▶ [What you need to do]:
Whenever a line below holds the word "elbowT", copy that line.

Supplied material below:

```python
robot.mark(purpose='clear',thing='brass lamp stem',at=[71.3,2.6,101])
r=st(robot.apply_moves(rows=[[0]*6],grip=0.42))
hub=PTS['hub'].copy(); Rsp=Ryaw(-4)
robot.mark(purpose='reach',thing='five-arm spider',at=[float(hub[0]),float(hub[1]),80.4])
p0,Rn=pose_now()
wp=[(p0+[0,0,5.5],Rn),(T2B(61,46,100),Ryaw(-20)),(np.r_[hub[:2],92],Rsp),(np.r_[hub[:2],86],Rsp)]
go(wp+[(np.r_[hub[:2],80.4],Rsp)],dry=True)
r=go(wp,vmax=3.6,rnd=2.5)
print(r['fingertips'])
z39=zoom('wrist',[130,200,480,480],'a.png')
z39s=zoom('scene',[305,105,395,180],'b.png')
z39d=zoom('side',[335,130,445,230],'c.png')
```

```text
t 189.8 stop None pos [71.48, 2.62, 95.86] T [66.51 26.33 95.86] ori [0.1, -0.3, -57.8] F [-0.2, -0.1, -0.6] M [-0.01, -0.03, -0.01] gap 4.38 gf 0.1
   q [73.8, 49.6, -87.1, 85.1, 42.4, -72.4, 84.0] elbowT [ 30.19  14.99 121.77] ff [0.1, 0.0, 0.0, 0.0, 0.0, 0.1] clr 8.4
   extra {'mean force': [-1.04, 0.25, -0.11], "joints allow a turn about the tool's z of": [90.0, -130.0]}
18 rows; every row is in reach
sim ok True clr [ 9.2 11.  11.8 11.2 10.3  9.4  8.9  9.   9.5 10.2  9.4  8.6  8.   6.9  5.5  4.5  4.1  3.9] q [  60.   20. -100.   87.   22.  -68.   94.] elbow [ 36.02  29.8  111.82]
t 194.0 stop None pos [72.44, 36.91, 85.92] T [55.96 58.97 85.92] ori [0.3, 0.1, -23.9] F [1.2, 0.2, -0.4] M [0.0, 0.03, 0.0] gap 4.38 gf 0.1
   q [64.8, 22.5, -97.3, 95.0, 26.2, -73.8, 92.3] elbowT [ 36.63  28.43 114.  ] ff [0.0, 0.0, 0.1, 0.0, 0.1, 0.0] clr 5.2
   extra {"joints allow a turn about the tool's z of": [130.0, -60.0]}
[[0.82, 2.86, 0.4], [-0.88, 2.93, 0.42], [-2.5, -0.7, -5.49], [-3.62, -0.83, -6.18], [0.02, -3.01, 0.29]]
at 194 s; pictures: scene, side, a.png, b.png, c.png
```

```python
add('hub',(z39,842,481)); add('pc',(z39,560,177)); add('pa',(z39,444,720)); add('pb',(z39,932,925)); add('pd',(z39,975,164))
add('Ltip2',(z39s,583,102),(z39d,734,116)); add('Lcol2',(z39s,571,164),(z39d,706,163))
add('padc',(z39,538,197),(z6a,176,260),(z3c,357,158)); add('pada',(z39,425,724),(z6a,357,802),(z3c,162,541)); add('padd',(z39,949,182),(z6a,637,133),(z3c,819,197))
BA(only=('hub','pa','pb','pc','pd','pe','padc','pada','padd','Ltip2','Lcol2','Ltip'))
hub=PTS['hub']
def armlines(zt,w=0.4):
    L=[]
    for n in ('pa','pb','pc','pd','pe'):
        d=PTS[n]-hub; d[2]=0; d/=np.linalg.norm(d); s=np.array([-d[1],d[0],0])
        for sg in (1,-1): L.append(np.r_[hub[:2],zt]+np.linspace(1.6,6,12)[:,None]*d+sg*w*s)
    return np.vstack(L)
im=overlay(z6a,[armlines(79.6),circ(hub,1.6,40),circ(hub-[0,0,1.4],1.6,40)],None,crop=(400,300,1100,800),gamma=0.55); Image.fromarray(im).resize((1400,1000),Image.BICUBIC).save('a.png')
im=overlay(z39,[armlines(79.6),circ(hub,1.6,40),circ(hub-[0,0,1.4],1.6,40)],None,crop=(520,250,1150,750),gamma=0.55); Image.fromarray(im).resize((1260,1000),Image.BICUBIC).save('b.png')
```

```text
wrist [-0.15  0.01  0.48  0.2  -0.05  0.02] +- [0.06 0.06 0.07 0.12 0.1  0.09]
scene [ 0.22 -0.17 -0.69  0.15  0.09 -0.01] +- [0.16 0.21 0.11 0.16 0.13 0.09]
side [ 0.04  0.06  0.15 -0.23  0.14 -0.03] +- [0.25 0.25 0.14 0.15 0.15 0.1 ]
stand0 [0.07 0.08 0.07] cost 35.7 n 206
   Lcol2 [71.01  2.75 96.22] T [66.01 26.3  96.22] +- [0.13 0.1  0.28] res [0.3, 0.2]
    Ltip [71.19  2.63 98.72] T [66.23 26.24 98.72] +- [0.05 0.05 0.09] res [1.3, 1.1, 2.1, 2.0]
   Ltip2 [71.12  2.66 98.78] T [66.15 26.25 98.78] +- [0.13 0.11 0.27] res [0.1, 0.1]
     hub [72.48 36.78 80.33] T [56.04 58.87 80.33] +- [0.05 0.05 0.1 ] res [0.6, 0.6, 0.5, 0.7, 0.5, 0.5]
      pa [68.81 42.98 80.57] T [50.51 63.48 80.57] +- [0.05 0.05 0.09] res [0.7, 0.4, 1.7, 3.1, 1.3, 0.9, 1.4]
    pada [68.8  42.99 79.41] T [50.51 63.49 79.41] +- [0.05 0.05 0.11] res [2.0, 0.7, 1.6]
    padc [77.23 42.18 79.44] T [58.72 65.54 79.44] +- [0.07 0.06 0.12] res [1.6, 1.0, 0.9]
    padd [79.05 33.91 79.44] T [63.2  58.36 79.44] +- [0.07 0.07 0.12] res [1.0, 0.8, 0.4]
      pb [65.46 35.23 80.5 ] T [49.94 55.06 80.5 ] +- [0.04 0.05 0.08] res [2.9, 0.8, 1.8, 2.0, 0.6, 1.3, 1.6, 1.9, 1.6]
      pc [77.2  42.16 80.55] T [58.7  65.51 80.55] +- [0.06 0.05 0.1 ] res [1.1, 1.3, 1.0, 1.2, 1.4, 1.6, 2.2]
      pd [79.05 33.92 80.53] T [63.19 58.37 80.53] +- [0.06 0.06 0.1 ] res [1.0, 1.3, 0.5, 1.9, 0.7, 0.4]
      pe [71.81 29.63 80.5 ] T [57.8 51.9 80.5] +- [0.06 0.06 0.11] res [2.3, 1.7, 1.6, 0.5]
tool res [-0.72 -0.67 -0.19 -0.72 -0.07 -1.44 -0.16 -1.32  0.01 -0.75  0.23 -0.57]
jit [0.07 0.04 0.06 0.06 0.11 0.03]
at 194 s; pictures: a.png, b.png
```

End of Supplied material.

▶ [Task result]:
   q [73.8, 49.6, -87.1, 85.1, 42.4, -72.4, 84.0] elbowT [ 30.19  14.99 121.77] ff [0.1, 0.0, 0.0, 0.0, 0.0, 0.1] clr 8.4
   q [64.8, 22.5, -97.3, 95.0, 26.2, -73.8, 92.3] elbowT [ 36.63  28.43 114.  ] ff [0.0, 0.0, 0.1, 0.0, 0.1, 0.0] clr 5.2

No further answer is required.